Sir Me thought about it. On the one hand, he didn't trust this little letter-headed midget. But on the other, he didn't want to get every STI known to man while he wandered, lost. He nodded.
"Very well, Englishman. I shall kill this demon for you if you show me the way out."
They shook hands.
"GROOVY!" cried the demon. "Right, to escape from the Nexus of Gonorrhoea, it's really very simple. Just always turn right."
"RIGHT?"
"Yes. Oddly enough, every single right turn brings you immediately to the exit. I don't know why you hadn't escaped before. It's a bit of a shit labyrinth, really. But when they built it, nobody wanted siphilis, so they made lots of quick-escape routes. Too many, I guess. Oh well."

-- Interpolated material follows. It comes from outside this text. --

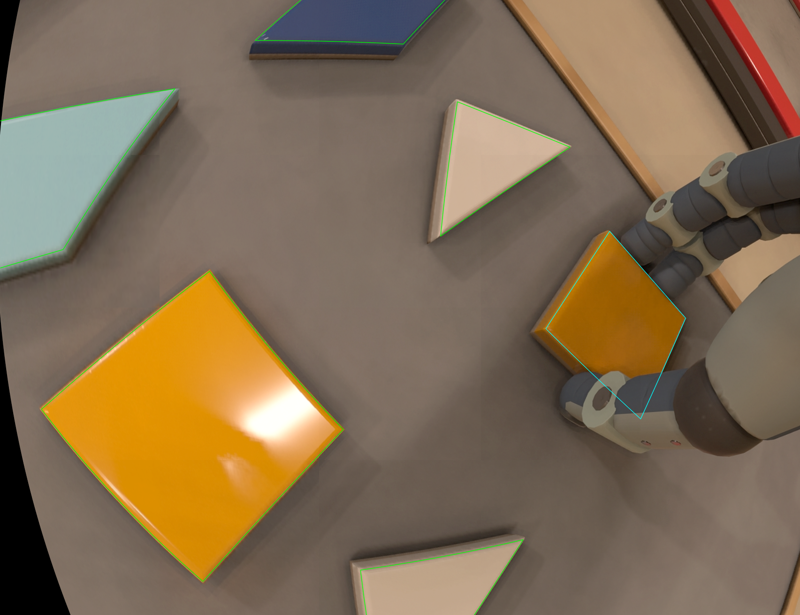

They turned the next right, which led immediately out into a fair meadow. Sir Me's manly mind was churning. So the letter telling him to always go left had been... A LIE? It had been a trap. Someone was trying to kill him, or at the very least, give him crabs. He felt betrayed, and suddenly resolved to find the author of the letter... the BLACK KNIGHT.
But he had bigger fish (or in this case, frogs) to fry.